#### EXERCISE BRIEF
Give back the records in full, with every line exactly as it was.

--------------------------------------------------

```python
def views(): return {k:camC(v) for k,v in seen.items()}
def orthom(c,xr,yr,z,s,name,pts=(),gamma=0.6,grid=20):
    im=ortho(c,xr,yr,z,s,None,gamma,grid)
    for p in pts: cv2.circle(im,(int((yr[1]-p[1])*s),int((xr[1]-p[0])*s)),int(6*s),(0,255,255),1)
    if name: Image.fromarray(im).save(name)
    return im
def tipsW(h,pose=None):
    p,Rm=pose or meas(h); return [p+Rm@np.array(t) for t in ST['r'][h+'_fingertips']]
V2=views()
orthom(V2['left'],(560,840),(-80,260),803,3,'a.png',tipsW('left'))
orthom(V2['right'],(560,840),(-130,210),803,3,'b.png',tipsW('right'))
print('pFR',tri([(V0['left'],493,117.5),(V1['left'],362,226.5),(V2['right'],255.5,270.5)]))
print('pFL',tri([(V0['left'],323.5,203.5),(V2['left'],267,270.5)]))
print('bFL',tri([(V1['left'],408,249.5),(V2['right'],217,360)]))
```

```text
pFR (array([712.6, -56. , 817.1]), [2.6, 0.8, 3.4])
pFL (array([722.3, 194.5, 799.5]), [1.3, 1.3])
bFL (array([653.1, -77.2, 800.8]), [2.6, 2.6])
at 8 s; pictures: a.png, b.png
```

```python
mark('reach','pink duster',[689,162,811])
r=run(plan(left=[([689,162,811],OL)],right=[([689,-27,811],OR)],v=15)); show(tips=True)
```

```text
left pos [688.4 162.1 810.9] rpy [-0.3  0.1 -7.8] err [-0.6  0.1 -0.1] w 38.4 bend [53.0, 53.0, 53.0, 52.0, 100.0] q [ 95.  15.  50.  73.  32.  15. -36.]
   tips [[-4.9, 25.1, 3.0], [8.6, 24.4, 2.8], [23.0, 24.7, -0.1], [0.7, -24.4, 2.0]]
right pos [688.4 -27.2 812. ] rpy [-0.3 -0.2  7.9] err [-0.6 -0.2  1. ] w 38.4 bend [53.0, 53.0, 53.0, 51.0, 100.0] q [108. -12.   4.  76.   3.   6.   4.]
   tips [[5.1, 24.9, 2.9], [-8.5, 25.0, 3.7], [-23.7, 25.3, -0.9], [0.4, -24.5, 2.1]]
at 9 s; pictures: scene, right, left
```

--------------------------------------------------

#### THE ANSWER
```python
def views(): return {k:camC(v) for k,v in seen.items()}
def orthom(c,xr,yr,z,s,name,pts=(),gamma=0.6,grid=20):
    im=ortho(c,xr,yr,z,s,None,gamma,grid)
    for p in pts: cv2.circle(im,(int((yr[1]-p[1])*s),int((xr[1]-p[0])*s)),int(6*s),(0,255,255),1)
    if name: Image.fromarray(im).save(name)
    return im
def tipsW(h,pose=None):
    p,Rm=pose or meas(h); return [p+Rm@np.array(t) for t in ST['r'][h+'_fingertips']]
V2=views()
orthom(V2['left'],(560,840),(-80,260),803,3,'a.png',tipsW('left'))
orthom(V2['right'],(560,840),(-130,210),803,3,'b.png',tipsW('right'))
print('pFR',tri([(V0['left'],493,117.5),(V1['left'],362,226.5),(V2['right'],255.5,270.5)]))
print('pFL',tri([(V0['left'],323.5,203.5),(V2['left'],267,270.5)]))
print('bFL',tri([(V1['left'],408,249.5),(V2['right'],217,360)]))
```

```text
pFR (array([712.6, -56. , 817.1]), [2.6, 0.8, 3.4])
pFL (array([722.3, 194.5, 799.5]), [1.3, 1.3])
bFL (array([653.1, -77.2, 800.8]), [2.6, 2.6])
at 8 s; pictures: a.png, b.png
```

```python
mark('reach','pink duster',[689,162,811])
r=run(plan(left=[([689,162,811],OL)],right=[([689,-27,811],OR)],v=15)); show(tips=True)
```

```text
left pos [688.4 162.1 810.9] rpy [-0.3  0.1 -7.8] err [-0.6  0.1 -0.1] w 38.4 bend [53.0, 53.0, 53.0, 52.0, 100.0] q [ 95.  15.  50.  73.  32.  15. -36.]
   tips [[-4.9, 25.1, 3.0], [8.6, 24.4, 2.8], [23.0, 24.7, -0.1], [0.7, -24.4, 2.0]]
right pos [688.4 -27.2 812. ] rpy [-0.3 -0.2  7.9] err [-0.6 -0.2  1. ] w 38.4 bend [53.0, 53.0, 53.0, 51.0, 100.0] q [108. -12.   4.  76.   3.   6.   4.]
   tips [[5.1, 24.9, 2.9], [-8.5, 25.0, 3.7], [-23.7, 25.3, -0.9], [0.4, -24.5, 2.1]]
at 9 s; pictures: scene, right, left
```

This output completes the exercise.